Tuesday, 20 July 2010

  • feeling;

    **  I wrote the other day, for the first time in a long time.  It's been almost a year since I was writing consistently.  It was back when I was an English major and had gotten interested in creative writing.  Ever since I switched to psychology, I began playing catch-up with my degree road map.  I was squeezing in as many units as I could as an effort to get back on track.  So, I didn't have room at all for any elective type classes, and didn't have much time to write for myself.

    Anyway, enough of me talking...  It's been a while, so I hope those of you who actually read it aren't too critical.  We'll...I don't care, I suppose it'd only help further my writing.

     

    feeling;

    the customary, the temporary
    texture, weight, atmosphere;
    the surfaced consistency
    bleaches and fades clean;
    sterilized and scrubbed, as
    vitality and substance stray;
    leaving you alone.

     

  • P90X: Day 1

    A few weeks ago, I got tired to being out of shape and was looking for a challenge.  So, I decided to check out the P90X program.  A few friends and family members of mine have tried it and say it definitely works if you can stick with it...and I figured I might as well give it a shot.  I got my equipment in the mail yesterday and went grocery shopping for all kinds of healthier foods, since dieting is a must when doing this thing.

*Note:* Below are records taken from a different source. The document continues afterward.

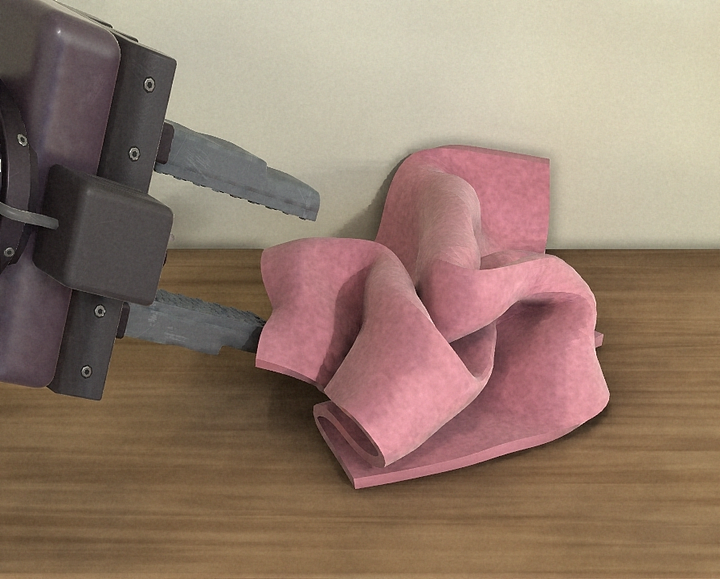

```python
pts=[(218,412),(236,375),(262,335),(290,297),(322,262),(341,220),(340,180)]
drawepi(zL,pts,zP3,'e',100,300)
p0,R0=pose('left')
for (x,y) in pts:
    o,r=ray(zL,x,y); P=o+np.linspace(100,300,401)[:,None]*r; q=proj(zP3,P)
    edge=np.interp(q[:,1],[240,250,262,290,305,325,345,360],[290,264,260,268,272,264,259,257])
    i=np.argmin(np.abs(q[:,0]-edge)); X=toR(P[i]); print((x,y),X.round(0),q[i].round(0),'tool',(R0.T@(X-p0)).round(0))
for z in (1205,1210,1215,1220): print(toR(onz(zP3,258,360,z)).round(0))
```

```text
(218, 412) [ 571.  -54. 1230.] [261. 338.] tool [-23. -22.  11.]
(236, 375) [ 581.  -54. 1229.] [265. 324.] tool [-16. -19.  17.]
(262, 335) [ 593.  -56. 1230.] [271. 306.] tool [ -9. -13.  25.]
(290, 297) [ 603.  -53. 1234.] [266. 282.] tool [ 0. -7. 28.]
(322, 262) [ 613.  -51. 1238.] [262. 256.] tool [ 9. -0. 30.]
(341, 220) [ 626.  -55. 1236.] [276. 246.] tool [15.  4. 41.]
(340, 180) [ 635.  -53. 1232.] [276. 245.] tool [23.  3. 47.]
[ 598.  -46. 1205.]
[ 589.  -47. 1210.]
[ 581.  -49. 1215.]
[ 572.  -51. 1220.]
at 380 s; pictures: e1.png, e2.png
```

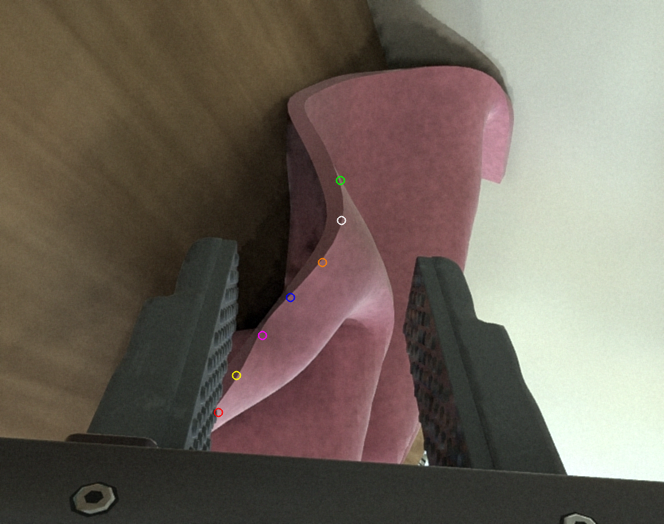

    Today was my first day, and needless to say, it was pretty intense.  I did alright, but it's definitely not as easy as it looks.  I'm still confident!  I'd say the hardest thing for me today was the push-up exercises and the abdominal workout.  I've always had wrist problems, so push-ups have never been my thing.  Plus, I'm not fit when it comes to my midsection.  So the push-ups were even harder because of that, and obviously the "Ab Ripper X" wasn't really a walk in the park.  I could barely do half the reps the demonstrators were doing on the video.  Hopefully if I stick to it, and keep pushing myself day to day, I can reach my goals.  The main thing I'm aiming to do is to get better eating and exercise habits, and to get rid of my stomach!

    My body is so oddly proportioned, and has been since I've gone through puberty lol.  I have more testosterone than I should, so I bulk up easily.  But when it comes to cardio, it's tough.  My shoulders and arms are pretty good, my thighs and calves are pretty muscular as well.  But my midsection is what kills me!  I don't really exercise regularly, although I began to last semester.  I stopped once summer vacation came around, because I don't have the money to drive to campus and back day to day.  When it comes to my diet, or lack of, it doesn't help much either.  I don't eat very many meals a day, usually just a good portioned lunch and dinner (sometimes just dinner, depending if I'm hungry or not in the afternoon).  The nutrition plan requires me to eat 5 times a day, and even though the portions are considered "small," they're just as much (maybe be ever more!) than I eat with my usual one or two meals!  I'm hoping my stomach adjusts quickly, because it has got me feeling sick and overstuffed.

    In the end, I'm excited to see how my body, as well as my mentality, will change.  I hope to look and feel better about myself, because self-esteem is what matters the most!